Map of Britain AD 450-600
This map of Britain concentrates on British territories and kingdoms which were established during the fourth and fifth centuries AD, as the Saxons and Angles began their settlement of the east coast (click or tap on map to view full sized)

fl c.550

Cyndrwyn Glas 'the Blue'

Son. Ruled Dogfeilion & Glastenning. Gained Pengwern.


According to William of Malmesbury, Cyndrwyn Glas settles in Glastenning with his livestock after finding it deserted, migrating there from Luit Coyt (an early connection to this place in Pengwern which will later become important to him and his offspring). His epithet, 'Glas', means 'blue', a typical Welsh naming pun for a redhead. Is this pun the origin of the name 'Glastenning' (and therefore 'Glastonbury')?

Cyndrwyn Glas appears to be a ruling prince or sub-king there, and a Cyndrwyn Fawr also appears as a leader in Pengwern around AD 613. Given the links between the Dogfeilion princes and Pengwern, this could also be Cyndrwyn Glas.

The word 'fawr' means 'great' in Brythonic/Welsh, suggesting that he has built a reputation for himself.
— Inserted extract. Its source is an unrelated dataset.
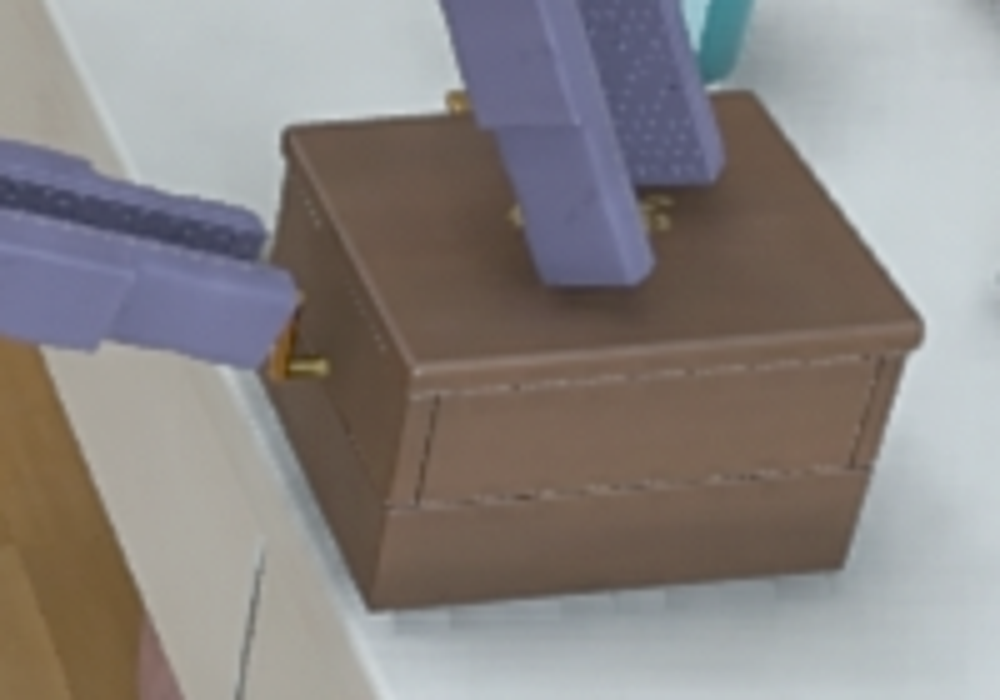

Could he also be Cyndrwyn 'the Stubborn' of South Powys, especially given the Powysian dominance over Pengwern which provides direct link between the two?
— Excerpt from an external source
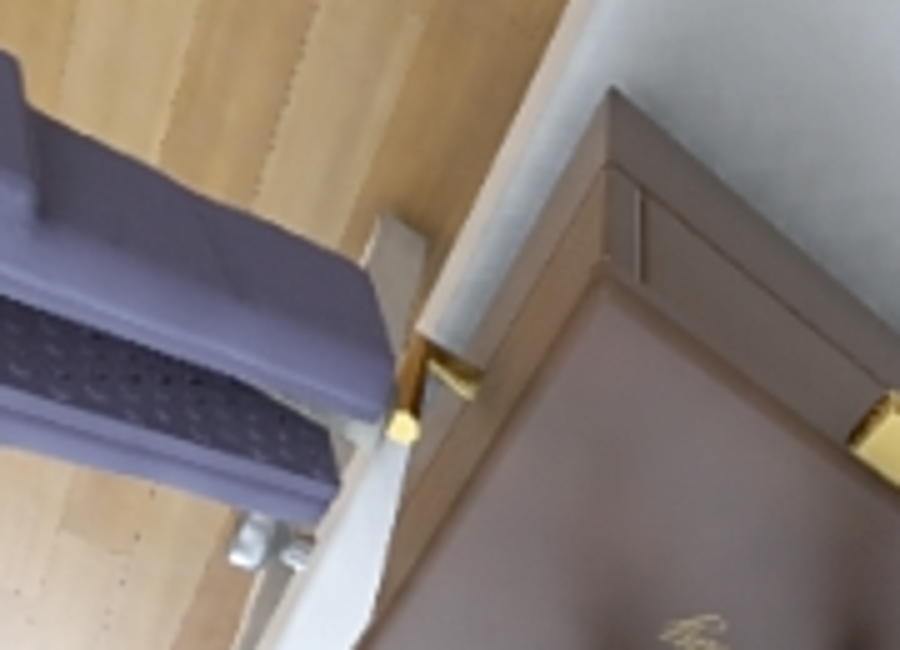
In terms of Cyndrwyn's personal name, the first part, 'cyn', is 'dog'. This is a common naming form for Celtic leaders, appearing variously as 'cuno', or 'cune', or 'con'. The second part, 'drwyn', is yet another typically Welsh/Celtic pun which is 'trwyn' in modern Welsh, meaning 'nose, snout, nozzle, proboscis'. In other words, Cyndrwyn means 'dog nose'.

Caer Luit Coyt
The British fort at Caer Luit Coyt (Wall by Lichfield in modern Staffordshire) had been an important staging point on Watling Street, the Roman military road into North Wales, and was inherited and used as a regional capital by Romano-Britons


While Glastenning is inherited by Morfael, son of Cyndrwyn, this point marks the first appearance of the Dogfeilion in Powys and Pengwern. Morfael is also a sub-king within Pengwern, at Caer Luit Coyt, while his brother, Eiludd Powys, becomes ruler of Powys (which potentially remains overlord of the Pengwern territory).
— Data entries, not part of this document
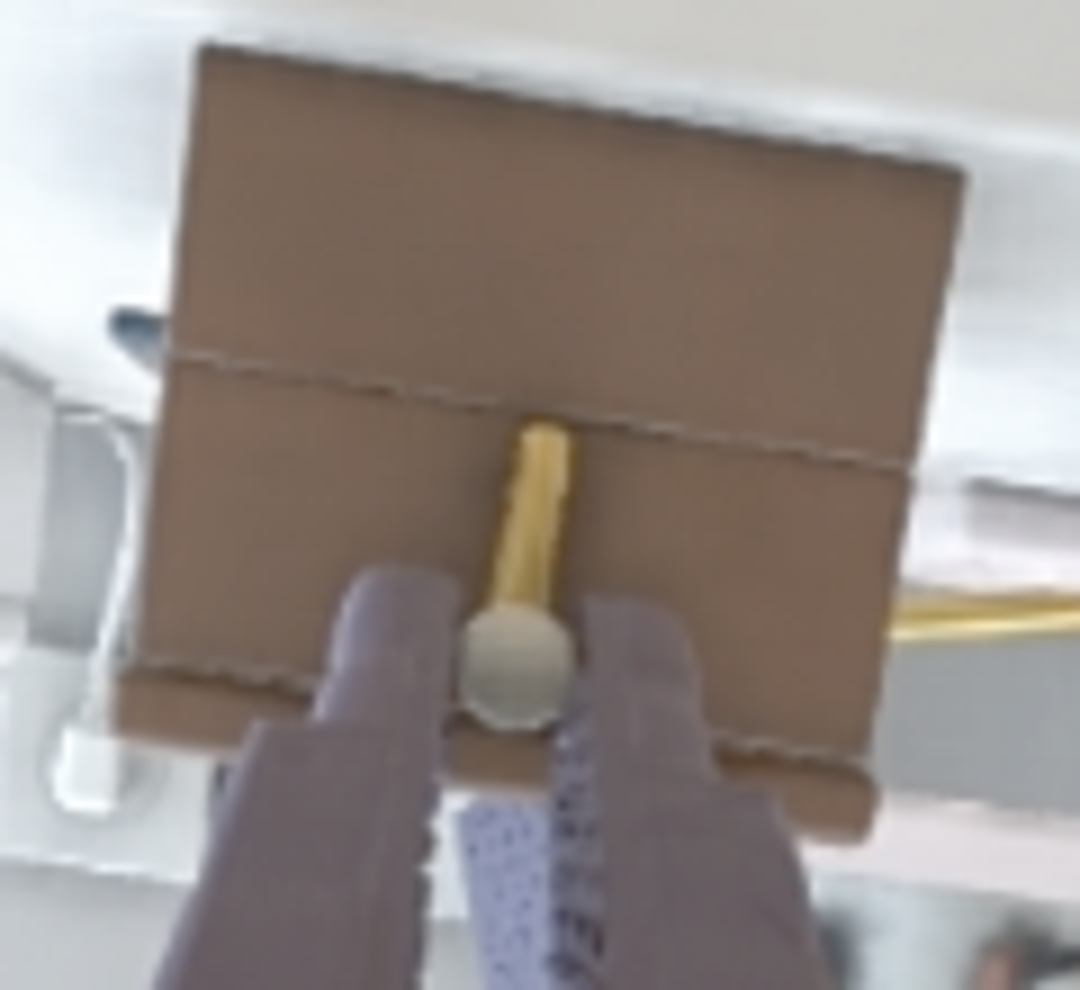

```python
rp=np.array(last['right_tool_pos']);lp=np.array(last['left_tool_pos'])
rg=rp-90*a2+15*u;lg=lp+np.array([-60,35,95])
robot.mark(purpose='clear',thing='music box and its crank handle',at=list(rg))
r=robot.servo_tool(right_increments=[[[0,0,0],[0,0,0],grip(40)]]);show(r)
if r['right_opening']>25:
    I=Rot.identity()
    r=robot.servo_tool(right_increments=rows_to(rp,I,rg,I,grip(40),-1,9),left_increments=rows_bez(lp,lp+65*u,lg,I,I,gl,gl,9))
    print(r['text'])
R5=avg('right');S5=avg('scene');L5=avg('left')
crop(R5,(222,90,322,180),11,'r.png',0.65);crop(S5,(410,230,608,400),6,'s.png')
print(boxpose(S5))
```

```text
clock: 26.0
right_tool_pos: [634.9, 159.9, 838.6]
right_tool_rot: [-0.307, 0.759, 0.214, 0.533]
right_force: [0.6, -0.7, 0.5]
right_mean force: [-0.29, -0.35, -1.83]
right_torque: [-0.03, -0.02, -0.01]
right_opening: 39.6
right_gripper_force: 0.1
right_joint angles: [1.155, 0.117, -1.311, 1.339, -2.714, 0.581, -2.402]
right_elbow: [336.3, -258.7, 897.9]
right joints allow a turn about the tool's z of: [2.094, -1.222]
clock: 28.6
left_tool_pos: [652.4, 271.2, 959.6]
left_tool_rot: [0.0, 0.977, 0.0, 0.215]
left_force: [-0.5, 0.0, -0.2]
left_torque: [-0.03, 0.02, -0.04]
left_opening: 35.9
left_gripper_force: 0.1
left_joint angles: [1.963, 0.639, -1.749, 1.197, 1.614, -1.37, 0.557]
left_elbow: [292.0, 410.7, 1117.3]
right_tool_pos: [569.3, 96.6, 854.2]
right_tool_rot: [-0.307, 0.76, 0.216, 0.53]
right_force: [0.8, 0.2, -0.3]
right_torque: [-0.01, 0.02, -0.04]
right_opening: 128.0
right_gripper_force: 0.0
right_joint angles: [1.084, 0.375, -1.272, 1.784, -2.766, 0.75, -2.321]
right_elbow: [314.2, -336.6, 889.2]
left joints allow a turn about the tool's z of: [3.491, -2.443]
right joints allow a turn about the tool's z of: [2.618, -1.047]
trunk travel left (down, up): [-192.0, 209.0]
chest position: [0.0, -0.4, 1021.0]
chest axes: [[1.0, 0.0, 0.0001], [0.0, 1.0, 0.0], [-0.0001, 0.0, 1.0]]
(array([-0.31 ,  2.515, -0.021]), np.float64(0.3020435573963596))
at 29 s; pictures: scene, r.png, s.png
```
Given Welsh emphasis on ancestry to qualify for a throne, it seems likely that a Dogfeilion leader (probably Cyndrwyn Glas) had married a daughter of the ruling prince of Powys, qualifying his descendants to rule Powys by the rules of descent of Gwynedd (which had been inherited from their ancestors, the Pictish Venicones).

Romans and Romano-Britons use primogeniture, but Pictish rules are that any descendant, regardless of the form of that descent, is qualified to inherit (meaning that even bastard sons of wayward daughters can show up and claim a piece of a territory or even a kingship). The fact that the Dogfeilion are accepted as rulers of Powys (and that part of Powys which is known as Pengwern) is very telling. There has to be a valid claim of descent.

? - c.642

Eiludd Powys ap Cyndrwyn

Son. Ruler of Dogfeilion & Powys.


In one of the bloodiest and hardest fought battles of its time, several British kings form a coalition to halt Æthelfrith of Bernicia at the Battle of Caer Legion (Chester). Cearl of the Mercians could also be involved on the British side (according to scholarly theory).

The River Dee
The River Dee probably formed the border between northern Powys and south-western Rheged during the sixth century AD, and until the fall of the latter in the early seventh century

Iago of Gwynedd and Selyf of Powys are both killed, and the battle is a disastrous British defeat. However, Æthelfrith does not occupy the territory around Chester. Just who does is unknown, and the entire history of this region from the post-Roman period to the tenth century is extremely sketchy.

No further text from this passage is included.